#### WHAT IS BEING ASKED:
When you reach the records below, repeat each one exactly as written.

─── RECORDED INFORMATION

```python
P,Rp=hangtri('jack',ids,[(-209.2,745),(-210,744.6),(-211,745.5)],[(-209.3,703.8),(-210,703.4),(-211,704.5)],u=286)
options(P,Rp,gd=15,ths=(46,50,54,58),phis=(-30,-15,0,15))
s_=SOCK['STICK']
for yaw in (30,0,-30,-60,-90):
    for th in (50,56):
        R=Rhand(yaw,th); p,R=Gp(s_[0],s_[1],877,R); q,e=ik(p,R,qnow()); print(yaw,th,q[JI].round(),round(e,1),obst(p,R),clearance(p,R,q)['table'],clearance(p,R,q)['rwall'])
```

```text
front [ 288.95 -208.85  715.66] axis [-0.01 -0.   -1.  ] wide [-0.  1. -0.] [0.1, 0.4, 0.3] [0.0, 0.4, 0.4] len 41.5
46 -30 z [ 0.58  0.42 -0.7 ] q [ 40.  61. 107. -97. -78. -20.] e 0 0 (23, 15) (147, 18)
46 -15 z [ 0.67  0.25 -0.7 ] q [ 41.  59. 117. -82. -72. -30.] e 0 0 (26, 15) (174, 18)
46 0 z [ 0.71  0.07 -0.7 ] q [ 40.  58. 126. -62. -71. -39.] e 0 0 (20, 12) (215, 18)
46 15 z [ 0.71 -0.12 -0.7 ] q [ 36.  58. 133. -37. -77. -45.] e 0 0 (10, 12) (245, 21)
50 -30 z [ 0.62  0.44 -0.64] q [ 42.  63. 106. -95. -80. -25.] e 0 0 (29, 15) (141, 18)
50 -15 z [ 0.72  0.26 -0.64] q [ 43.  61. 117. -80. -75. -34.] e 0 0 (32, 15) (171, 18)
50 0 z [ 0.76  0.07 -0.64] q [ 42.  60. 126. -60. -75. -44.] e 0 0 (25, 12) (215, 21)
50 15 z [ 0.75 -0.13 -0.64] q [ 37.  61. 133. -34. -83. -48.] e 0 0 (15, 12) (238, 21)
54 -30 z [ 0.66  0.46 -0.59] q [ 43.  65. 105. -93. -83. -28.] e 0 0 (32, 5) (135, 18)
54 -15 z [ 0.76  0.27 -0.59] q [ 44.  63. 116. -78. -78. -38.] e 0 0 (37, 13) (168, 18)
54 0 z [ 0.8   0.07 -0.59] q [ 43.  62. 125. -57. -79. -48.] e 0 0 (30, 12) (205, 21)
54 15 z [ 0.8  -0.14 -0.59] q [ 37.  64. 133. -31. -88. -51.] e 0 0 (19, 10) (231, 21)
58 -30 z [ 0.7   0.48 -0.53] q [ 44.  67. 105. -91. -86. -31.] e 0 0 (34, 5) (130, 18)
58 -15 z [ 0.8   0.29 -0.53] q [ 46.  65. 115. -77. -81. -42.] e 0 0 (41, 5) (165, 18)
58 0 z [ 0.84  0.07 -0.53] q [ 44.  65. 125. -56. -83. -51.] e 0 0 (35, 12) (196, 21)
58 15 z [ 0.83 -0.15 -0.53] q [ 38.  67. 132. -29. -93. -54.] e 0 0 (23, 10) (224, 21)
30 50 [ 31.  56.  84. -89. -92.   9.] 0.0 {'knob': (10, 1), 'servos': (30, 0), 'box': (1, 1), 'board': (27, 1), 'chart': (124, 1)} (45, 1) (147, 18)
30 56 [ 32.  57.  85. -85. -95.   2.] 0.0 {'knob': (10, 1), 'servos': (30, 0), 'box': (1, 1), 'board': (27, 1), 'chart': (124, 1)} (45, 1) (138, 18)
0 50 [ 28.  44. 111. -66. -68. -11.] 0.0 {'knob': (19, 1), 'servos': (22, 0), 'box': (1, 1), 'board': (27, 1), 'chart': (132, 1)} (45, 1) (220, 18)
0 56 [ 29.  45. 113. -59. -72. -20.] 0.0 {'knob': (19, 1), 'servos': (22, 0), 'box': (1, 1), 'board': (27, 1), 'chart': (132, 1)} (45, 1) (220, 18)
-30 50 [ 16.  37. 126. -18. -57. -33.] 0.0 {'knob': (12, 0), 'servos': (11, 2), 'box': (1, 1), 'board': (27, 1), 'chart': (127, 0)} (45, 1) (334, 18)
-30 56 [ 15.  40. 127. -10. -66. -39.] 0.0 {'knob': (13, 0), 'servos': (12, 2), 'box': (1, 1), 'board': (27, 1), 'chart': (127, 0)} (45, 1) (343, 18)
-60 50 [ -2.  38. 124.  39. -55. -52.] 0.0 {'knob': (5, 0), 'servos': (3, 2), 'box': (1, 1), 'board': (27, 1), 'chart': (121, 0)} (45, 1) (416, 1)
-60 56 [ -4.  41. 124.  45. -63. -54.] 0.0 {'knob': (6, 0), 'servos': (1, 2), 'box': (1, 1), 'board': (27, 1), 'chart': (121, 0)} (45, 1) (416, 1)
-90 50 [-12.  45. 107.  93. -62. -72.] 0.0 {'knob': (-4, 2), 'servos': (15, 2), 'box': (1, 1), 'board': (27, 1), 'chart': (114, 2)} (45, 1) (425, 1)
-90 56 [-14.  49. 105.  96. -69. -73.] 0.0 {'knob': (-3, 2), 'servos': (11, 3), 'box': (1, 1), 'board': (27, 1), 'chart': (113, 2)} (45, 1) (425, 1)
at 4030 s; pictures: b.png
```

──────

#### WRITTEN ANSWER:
```python
P,Rp=hangtri('jack',ids,[(-209.2,745),(-210,744.6),(-211,745.5)],[(-209.3,703.8),(-210,703.4),(-211,704.5)],u=286)
options(P,Rp,gd=15,ths=(46,50,54,58),phis=(-30,-15,0,15))
s_=SOCK['STICK']
for yaw in (30,0,-30,-60,-90):
    for th in (50,56):
        R=Rhand(yaw,th); p,R=Gp(s_[0],s_[1],877,R); q,e=ik(p,R,qnow()); print(yaw,th,q[JI].round(),round(e,1),obst(p,R),clearance(p,R,q)['table'],clearance(p,R,q)['rwall'])
```

```text
front [ 288.95 -208.85  715.66] axis [-0.01 -0.   -1.  ] wide [-0.  1. -0.] [0.1, 0.4, 0.3] [0.0, 0.4, 0.4] len 41.5
46 -30 z [ 0.58  0.42 -0.7 ] q [ 40.  61. 107. -97. -78. -20.] e 0 0 (23, 15) (147, 18)
46 -15 z [ 0.67  0.25 -0.7 ] q [ 41.  59. 117. -82. -72. -30.] e 0 0 (26, 15) (174, 18)
46 0 z [ 0.71  0.07 -0.7 ] q [ 40.  58. 126. -62. -71. -39.] e 0 0 (20, 12) (215, 18)
46 15 z [ 0.71 -0.12 -0.7 ] q [ 36.  58. 133. -37. -77. -45.] e 0 0 (10, 12) (245, 21)
50 -30 z [ 0.62  0.44 -0.64] q [ 42.  63. 106. -95. -80. -25.] e 0 0 (29, 15) (141, 18)
50 -15 z [ 0.72  0.26 -0.64] q [ 43.  61. 117. -80. -75. -34.] e 0 0 (32, 15) (171, 18)
50 0 z [ 0.76  0.07 -0.64] q [ 42.  60. 126. -60. -75. -44.] e 0 0 (25, 12) (215, 21)
50 15 z [ 0.75 -0.13 -0.64] q [ 37.  61. 133. -34. -83. -48.] e 0 0 (15, 12) (238, 21)
54 -30 z [ 0.66  0.46 -0.59] q [ 43.  65. 105. -93. -83. -28.] e 0 0 (32, 5) (135, 18)
54 -15 z [ 0.76  0.27 -0.59] q [ 44.  63. 116. -78. -78. -38.] e 0 0 (37, 13) (168, 18)
54 0 z [ 0.8   0.07 -0.59] q [ 43.  62. 125. -57. -79. -48.] e 0 0 (30, 12) (205, 21)
54 15 z [ 0.8  -0.14 -0.59] q [ 37.  64. 133. -31. -88. -51.] e 0 0 (19, 10) (231, 21)
58 -30 z [ 0.7   0.48 -0.53] q [ 44.  67. 105. -91. -86. -31.] e 0 0 (34, 5) (130, 18)
58 -15 z [ 0.8   0.29 -0.53] q [ 46.  65. 115. -77. -81. -42.] e 0 0 (41, 5) (165, 18)
58 0 z [ 0.84  0.07 -0.53] q [ 44.  65. 125. -56. -83. -51.] e 0 0 (35, 12) (196, 21)
58 15 z [ 0.83 -0.15 -0.53] q [ 38.  67. 132. -29. -93. -54.] e 0 0 (23, 10) (224, 21)
30 50 [ 31.  56.  84. -89. -92.   9.] 0.0 {'knob': (10, 1), 'servos': (30, 0), 'box': (1, 1), 'board': (27, 1), 'chart': (124, 1)} (45, 1) (147, 18)
30 56 [ 32.  57.  85. -85. -95.   2.] 0.0 {'knob': (10, 1), 'servos': (30, 0), 'box': (1, 1), 'board': (27, 1), 'chart': (124, 1)} (45, 1) (138, 18)
0 50 [ 28.  44. 111. -66. -68. -11.] 0.0 {'knob': (19, 1), 'servos': (22, 0), 'box': (1, 1), 'board': (27, 1), 'chart': (132, 1)} (45, 1) (220, 18)
0 56 [ 29.  45. 113. -59. -72. -20.] 0.0 {'knob': (19, 1), 'servos': (22, 0), 'box': (1, 1), 'board': (27, 1), 'chart': (132, 1)} (45, 1) (220, 18)
-30 50 [ 16.  37. 126. -18. -57. -33.] 0.0 {'knob': (12, 0), 'servos': (11, 2), 'box': (1, 1), 'board': (27, 1), 'chart': (127, 0)} (45, 1) (334, 18)
-30 56 [ 15.  40. 127. -10. -66. -39.] 0.0 {'knob': (13, 0), 'servos': (12, 2), 'box': (1, 1), 'board': (27, 1), 'chart': (127, 0)} (45, 1) (343, 18)
-60 50 [ -2.  38. 124.  39. -55. -52.] 0.0 {'knob': (5, 0), 'servos': (3, 2), 'box': (1, 1), 'board': (27, 1), 'chart': (121, 0)} (45, 1) (416, 1)
-60 56 [ -4.  41. 124.  45. -63. -54.] 0.0 {'knob': (6, 0), 'servos': (1, 2), 'box': (1, 1), 'board': (27, 1), 'chart': (121, 0)} (45, 1) (416, 1)
-90 50 [-12.  45. 107.  93. -62. -72.] 0.0 {'knob': (-4, 2), 'servos': (15, 2), 'box': (1, 1), 'board': (27, 1), 'chart': (114, 2)} (45, 1) (425, 1)
-90 56 [-14.  49. 105.  96. -69. -73.] 0.0 {'knob': (-3, 2), 'servos': (11, 3), 'box': (1, 1), 'board': (27, 1), 'chart': (113, 2)} (45, 1) (425, 1)
at 4030 s; pictures: b.png
```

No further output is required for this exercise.